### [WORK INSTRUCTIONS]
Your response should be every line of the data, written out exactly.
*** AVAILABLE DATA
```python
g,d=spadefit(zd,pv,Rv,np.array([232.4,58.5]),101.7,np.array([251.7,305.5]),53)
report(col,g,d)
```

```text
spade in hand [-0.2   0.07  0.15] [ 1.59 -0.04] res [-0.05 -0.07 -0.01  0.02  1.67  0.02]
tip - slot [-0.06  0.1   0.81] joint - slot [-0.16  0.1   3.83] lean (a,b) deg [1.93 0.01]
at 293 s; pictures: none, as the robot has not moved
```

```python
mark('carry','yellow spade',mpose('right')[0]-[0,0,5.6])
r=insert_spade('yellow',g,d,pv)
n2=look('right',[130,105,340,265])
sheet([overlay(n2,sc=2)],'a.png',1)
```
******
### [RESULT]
```python
g,d=spadefit(zd,pv,Rv,np.array([232.4,58.5]),101.7,np.array([251.7,305.5]),53)
report(col,g,d)
```

```text
spade in hand [-0.2   0.07  0.15] [ 1.59 -0.04] res [-0.05 -0.07 -0.01  0.02  1.67  0.02]
tip - slot [-0.06  0.1   0.81] joint - slot [-0.16  0.1   3.83] lean (a,b) deg [1.93 0.01]
at 293 s; pictures: none, as the robot has not moved
```

```python
mark('carry','yellow spade',mpose('right')[0]-[0,0,5.6])
r=insert_spade('yellow',g,d,pv)
n2=look('right',[130,105,340,265])
sheet([overlay(n2,sc=2)],'a.png',1)
```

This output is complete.